Muğla Cumhuriyet Başsavcısı İlyas Yavuz, "Kurumlar bize çok fazla yardımcı olmuyor. FETÖ ile mücadelede kurum müdürleri de taşın altına elini sokacak. Lütfen elinizdeki, bilgiyi belgeyi bizimle paylaşın." dedi.
Yavuz, Muğla Cumhuriyet Başsavcılığı Koruma Kurulu Toplantısı'nda yaptığı konuşmada, Muğla'da FETÖ'nün darbe teşebbüsünün ardından gerekli çalışmaların titizlikle yürütülerek, yoğun bir çalışma gerçekleştirildiğini kaydetti.
15 Temmuz'dan sonra iş yükünün büyük bölümünün yargıya düştüğünü belirten Yavuz, "Kurumlar bize çok fazla yardımcı olmuyor. FETÖ ile mücadelede kurum müdürleri de taşın altına elini sokacak. Lütfen elinizdeki bilgiyi, belgeyi bizimle paylaşın." ifadesini kullandı.
Başsavcı Yavuz, FETÖ/PDY silahlı terör örgütüne yönelik Muğla'da 15 Temmuz 2016 ile 5 Aralık 2017 tarihleri arasında 3 bin 246 soruşturma dosyasında işlem yapıldığını, bin 980 şüpheli hakkında soruşturmanın devam ettiğini, bin 266 kişinin ise yargılamasının sürdüğünü kaydetti.
Yavuz, açılan dava sayısının 630 olduğunu aktararak, 184 davada karar verildiğini ifade etti.
"Suikast timi davası çok önemliydi"
Yavuz, Muğla'daki en önemli davalardan birinin FETÖ'nün darbe teşebbüsü sırasında Cumhurbaşkanı Recep Tayyip Erdoğan'a yönelik suikast girişimi ve 2 polisin şehit edildiği saldırıya ilişkin suikast timi davası olduğunu söyledi.
Karara bağlanan ve sanıkların tamamına yakınının ağırlaştırılmış müebbet ve müebbet hapis cezası aldığı suikast timi davasının önem arz ettiğini vurgulayan Yavuz, 1,5 ay gibi kısa sürede de davanın gerekçeli kararının hazırlandığını ifade etti.
Yavuz, suikast timi davasının, ülkede ilk karar verilen davalardan biri olarak da büyük önem taşıdığını dile getirdi.
Bir diğer önemli davanın ise FETÖ'nün darbe girişiminde sözde "Muğla sıkıyönetim komutanı" olarak gösterilen eski Aksaz Deniz Üs Komutanı Tuğamiral Namık Alper ile eski Aksaz Merkez Komutanı Deniz Piyade Albay Aytunç Kan'ın yargılandığı dava olduğunu kaydeden Yavuz, şöyle konuştu.

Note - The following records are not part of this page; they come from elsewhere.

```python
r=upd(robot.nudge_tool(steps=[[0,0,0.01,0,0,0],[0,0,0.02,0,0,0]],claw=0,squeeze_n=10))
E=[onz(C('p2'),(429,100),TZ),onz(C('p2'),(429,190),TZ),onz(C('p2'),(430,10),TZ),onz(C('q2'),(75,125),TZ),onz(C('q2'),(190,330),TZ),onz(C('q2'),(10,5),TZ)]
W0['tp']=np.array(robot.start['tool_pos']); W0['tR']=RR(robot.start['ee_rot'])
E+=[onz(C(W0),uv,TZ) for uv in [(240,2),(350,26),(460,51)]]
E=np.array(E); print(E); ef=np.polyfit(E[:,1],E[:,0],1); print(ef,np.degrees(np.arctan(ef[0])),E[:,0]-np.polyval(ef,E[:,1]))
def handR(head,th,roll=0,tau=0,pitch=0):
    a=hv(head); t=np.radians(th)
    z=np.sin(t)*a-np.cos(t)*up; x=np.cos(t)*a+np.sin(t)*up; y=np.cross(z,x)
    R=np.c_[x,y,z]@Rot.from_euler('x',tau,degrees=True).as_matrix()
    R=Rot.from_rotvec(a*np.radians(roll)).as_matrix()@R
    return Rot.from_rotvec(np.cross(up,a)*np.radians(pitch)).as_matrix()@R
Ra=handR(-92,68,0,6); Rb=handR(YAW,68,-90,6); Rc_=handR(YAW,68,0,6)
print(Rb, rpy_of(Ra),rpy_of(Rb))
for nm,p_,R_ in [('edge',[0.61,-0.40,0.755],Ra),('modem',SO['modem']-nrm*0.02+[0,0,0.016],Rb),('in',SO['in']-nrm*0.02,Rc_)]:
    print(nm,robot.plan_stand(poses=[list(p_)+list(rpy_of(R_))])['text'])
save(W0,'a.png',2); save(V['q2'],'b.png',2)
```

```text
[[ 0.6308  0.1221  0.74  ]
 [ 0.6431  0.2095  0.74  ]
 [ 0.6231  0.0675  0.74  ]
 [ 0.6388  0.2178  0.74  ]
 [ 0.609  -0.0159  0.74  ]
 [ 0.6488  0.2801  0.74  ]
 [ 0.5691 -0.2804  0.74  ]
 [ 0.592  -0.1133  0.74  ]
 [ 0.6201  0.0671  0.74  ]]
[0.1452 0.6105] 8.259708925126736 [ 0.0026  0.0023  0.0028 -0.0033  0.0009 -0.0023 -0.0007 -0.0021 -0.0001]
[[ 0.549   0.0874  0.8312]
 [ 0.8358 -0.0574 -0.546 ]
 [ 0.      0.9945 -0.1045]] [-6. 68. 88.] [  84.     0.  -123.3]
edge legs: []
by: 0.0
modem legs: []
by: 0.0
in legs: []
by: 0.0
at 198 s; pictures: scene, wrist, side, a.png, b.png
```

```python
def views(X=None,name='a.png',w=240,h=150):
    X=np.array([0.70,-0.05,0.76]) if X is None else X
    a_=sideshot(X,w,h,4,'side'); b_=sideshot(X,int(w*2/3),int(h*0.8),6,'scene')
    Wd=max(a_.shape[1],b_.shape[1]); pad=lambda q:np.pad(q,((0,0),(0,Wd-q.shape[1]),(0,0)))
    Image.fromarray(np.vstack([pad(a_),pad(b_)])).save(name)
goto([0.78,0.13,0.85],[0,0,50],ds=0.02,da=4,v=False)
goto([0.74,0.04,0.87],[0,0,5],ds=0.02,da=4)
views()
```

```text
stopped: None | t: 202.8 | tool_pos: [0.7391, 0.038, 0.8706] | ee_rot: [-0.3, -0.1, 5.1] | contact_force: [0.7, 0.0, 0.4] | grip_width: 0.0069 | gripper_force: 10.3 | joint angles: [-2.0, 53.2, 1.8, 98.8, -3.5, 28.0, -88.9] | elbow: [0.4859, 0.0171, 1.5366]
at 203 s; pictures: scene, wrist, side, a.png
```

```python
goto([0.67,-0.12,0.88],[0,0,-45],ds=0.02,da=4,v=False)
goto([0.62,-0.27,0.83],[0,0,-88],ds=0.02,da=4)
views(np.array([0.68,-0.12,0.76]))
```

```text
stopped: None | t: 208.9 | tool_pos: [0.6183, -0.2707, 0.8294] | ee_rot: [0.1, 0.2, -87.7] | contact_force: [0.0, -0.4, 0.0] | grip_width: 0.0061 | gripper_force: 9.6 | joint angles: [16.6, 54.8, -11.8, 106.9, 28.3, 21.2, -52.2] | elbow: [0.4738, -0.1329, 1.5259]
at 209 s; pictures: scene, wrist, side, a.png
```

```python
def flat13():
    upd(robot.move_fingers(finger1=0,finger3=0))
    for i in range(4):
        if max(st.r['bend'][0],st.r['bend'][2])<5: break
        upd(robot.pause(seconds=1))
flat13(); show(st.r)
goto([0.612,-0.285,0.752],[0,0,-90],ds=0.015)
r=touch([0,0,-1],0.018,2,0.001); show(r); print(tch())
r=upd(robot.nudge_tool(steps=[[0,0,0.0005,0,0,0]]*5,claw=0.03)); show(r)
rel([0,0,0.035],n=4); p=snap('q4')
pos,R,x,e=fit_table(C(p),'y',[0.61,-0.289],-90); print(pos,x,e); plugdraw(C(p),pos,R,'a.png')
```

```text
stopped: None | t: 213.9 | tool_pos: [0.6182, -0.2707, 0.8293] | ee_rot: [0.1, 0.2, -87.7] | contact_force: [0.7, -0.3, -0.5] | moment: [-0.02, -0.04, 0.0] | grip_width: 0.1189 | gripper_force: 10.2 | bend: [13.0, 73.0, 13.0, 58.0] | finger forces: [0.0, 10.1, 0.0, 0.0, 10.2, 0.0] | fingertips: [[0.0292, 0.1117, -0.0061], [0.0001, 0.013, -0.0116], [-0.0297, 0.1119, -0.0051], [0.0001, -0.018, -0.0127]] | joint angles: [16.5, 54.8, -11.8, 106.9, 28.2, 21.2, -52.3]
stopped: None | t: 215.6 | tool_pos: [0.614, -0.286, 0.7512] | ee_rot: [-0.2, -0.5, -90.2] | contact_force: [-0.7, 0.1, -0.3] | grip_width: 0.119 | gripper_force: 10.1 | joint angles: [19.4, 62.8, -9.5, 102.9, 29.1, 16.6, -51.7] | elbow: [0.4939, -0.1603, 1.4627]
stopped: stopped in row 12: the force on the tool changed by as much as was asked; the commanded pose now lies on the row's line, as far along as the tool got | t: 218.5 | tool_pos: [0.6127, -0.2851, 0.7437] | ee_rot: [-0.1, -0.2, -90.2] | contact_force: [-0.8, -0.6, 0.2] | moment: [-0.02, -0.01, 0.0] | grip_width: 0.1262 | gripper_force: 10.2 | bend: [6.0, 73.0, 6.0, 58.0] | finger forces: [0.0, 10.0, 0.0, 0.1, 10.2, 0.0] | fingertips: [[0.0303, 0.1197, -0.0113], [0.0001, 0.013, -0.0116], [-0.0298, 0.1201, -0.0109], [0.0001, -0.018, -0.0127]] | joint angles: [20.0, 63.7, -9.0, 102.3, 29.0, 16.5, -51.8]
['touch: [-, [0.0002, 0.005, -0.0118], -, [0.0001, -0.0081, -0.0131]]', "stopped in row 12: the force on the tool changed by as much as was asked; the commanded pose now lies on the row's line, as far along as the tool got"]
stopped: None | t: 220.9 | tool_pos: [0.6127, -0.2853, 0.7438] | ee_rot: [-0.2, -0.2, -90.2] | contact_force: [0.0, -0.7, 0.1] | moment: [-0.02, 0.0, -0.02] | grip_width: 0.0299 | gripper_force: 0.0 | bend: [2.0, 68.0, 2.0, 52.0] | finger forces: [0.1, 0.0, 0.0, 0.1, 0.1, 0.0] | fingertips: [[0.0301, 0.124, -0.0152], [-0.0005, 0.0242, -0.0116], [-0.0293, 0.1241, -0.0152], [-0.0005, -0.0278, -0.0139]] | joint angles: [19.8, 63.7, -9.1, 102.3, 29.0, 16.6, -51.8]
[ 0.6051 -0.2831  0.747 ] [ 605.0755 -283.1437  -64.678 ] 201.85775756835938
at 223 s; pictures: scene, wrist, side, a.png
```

Yargının tüm örgütlerle mücadelesinin devam ettiğini vurgulayan Yavuz, "Bizim amacımız doğruyu bulmak ve adaleti sağlamak. Bu süreçte Allah'tan başka hiç kimseden de korkumuz yok. Örgütlere karşı en ufak bir taviz verildiğinde hangi hallere düşeceğimiz ortada. Biz, inanmadığımız hiçbir şeye imza atmıyoruz. Adaletli, şeffaf bir şekilde yargılama yapıyoruz." diye konuştu.
Koruma kurulu çalışmaları
Muğla'da Koruma Kurulunun önemli çalışmalar yürüttüğünü anlatan Yavuz, 2005 yılından beri uygulanan denetimli serbestliğin, koruma kurulları gibi organların desteğiyle hem denetimli serbestlikten yararlanan yükümlülere hem topluma hem de devlete yararlar sağladığını belirtti.
Koruma Kuruluna başvuran mağdur ve hükümlülere önemli oranda destek sağlandığını kaydeden Yavuz, "Muğla'da 2 bin kişi bu programdan faydalanıyor. Eğer bu olmasaydı şu an 2 bin kişi cezaevinde olacaktı. Devletimiz bu kişilere bir şans daha verdi. Mağdurlara el uzatıldı. Devlet yine şefkatini gösterdi." dedi.
Toplantıya, Muğla Sıtkı Koçman Üniversitesi Rektörü Prof. Dr. Mansur Harmandar, Muğla Denetimli Serbestlik Müdürü Can Özdemir, Muğla Ticaret ve Sanayi Odası Başkanı Bülent Karakuş ile kamu kurum ve kuruluşlarının temsilcileri katıldı.